Filmstarts der Woche: Von Kurdwin Ayubs „Sonne“ bis zum Abtreibungsdrama „Call Jane“

Die Wiener Kurdin Kurdwin Ayub hat einen Film gemacht, der es mit TikTok und Instagram aufnimmt: „Sonne“ ist dabei großes Kino. Außerdem diese Woche neu: „Call Jane“, eine Geschichte aus der amerikanischen Frauenbewegung; oder „Eine Frau“, in dem Jeanine Meerapfel über ihre Mutter nachdenkt. Viele starke Frauen also aktuell im Kino. Die Filmstarts der Woche im tipBerlin-Überblick.

Sonne

„Sonne“ von Kurdwin Ayub. Foto: Neue Visionen

DRAMA Drei junge Wienerinnen blödeln herum. Die Kamera ist immer dabei, ein Hidschab ist auch zur Hand, von R.E.M. hören sie den Song „Losing My Religion“. Dass sie dazu twerken, kommt schließlich nicht in das Video, das sie von ihren Späßen posten. Aber das Kopftuch. Pop mit Burka, so könnte man zuspitzen, was Yesmin, Nati und Bella da gemacht haben. Plötzlich sind sie ein bisschen prominent, und bald werden sie auf einer Hochzeit, auf der viele fromme Muslime zu Gast sind, gebeten, den Song noch einmal zu singen. Yesmins Vater ist ganz begeistert von den drei „Popstars“, er schwingt sich zu ihrem „Manager“ auf. Währenddessen steigt aber die Spannung zwischen den drei Girls. Vor allem Yesmin, die anfangs das Kopftuch noch ganz normal im Alltag trägt, macht sich viele Gedanken, auch das Verhältnis zu ihrem Bruder, einem kleinen Macho, macht ihr Kopfzerbrechen.

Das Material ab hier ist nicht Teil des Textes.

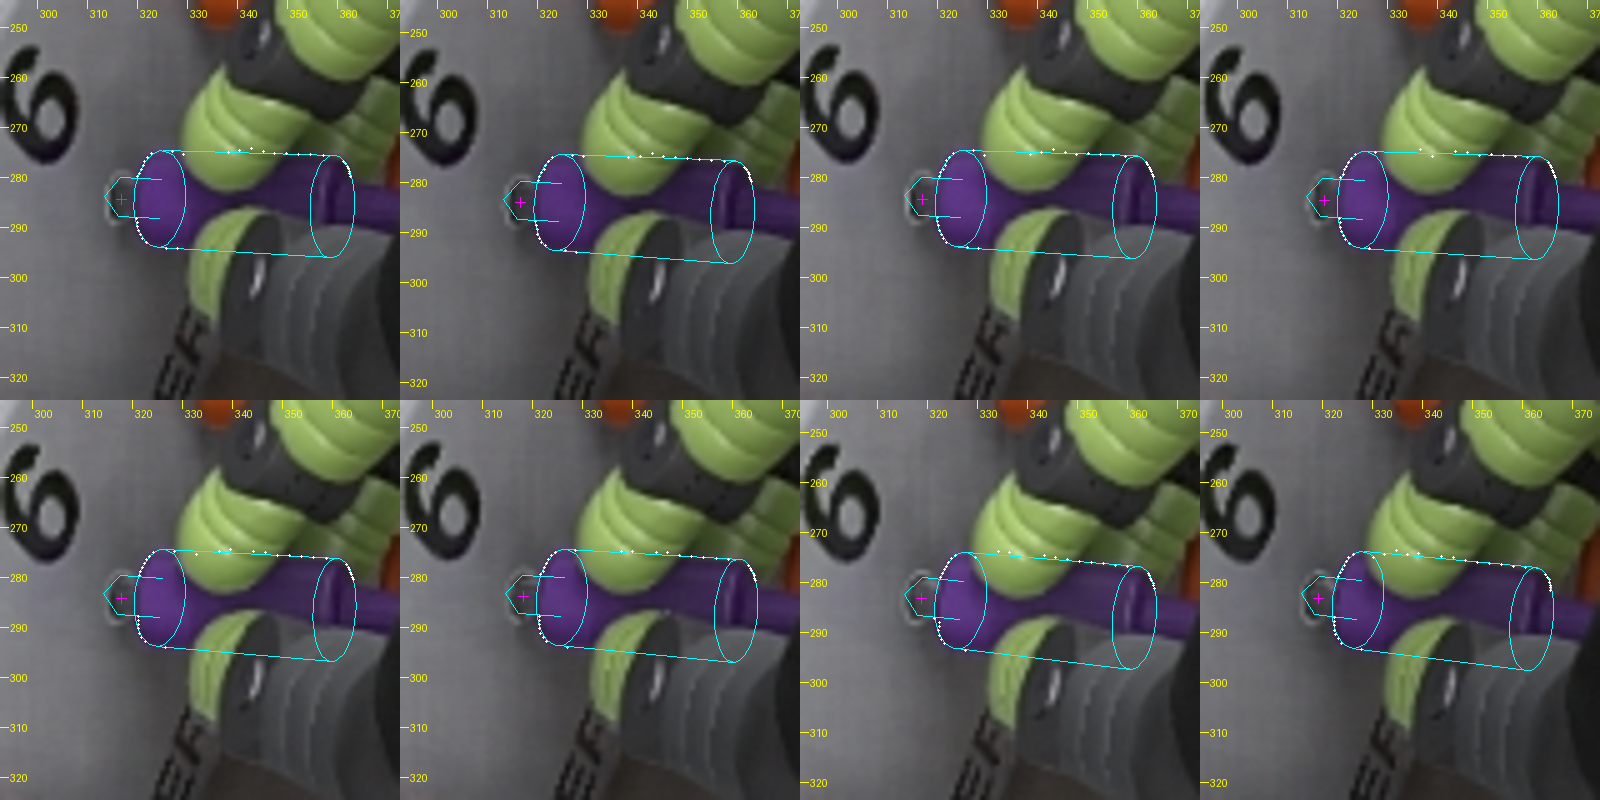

Im Februar hatte „Sonne“ von Kurdwin Ayub in der Sektion Encounters auf der Berlinale Weltpremiere. Wer das Glück hatte, den Film auf einer großen Leinwand zum Beispiel im Cubix zu sehen, erlebte ein Spektakel: vielleicht der erste TikTok-Film, mit zum Teil hochformatigen Handybildern zwischen normalen Kinobildern. Ayub hat sich ihre Methode mit dem Dokumentarfilm „Paradies Paradies“ erarbeitet, in dem sie ihren Vater in die kurdische Heimat im Irak begleitete. Ihre Eltern spielen nun auch in „Sonne“ mit, dieses Mal in einem fiktionalen Erzählfilm, der aber zutiefst von der Unmittelbarkeit geprägt, die auf den sozialen Medien gesucht wird – und die Kurdwin Ayub sehr klug in ein neues Direct Cinema verwandelt. Bert Rebhandl

Ö 2022; 88 Minuten; R: Kurdwin Ayub; D: Melina Benli, Law Wallner, Maya Wopienka; Kinostart: 1.12.

Call Jane

„Call Jane“ von Phyllis Nagy. Foto: DCM

DRAMA Joy lebt die in den Suburbs von Chicago im Jahre 1968 ein braves Hausfrauendasein, bis sie sich eines Tages damit konfrontiert sieht, dass sie an ihrer (späten) Schwangerschaft, die eine Herzinsuffizienz ausgelöst hat, sterben könnte. Als der Klinikvorstand – unnötig zu sagen: Männer allesamt – eine Notabtreibung ablehnt, wendet sich Joy an eine unter dem Namen „Call Jane“ illegal operierende Initiative von Aktivistinnen, die den Eingriff unter einigermaßen würdigen Umständen anbietet. Nicht lange dauert es, da zählt die patente Joy zu den verdienten Mitarbeiterinnen der Organisation; doch die damit einhergehende Heimlichkeit bringt ihr Leben und das ihrer Familie ziemlich durcheinander.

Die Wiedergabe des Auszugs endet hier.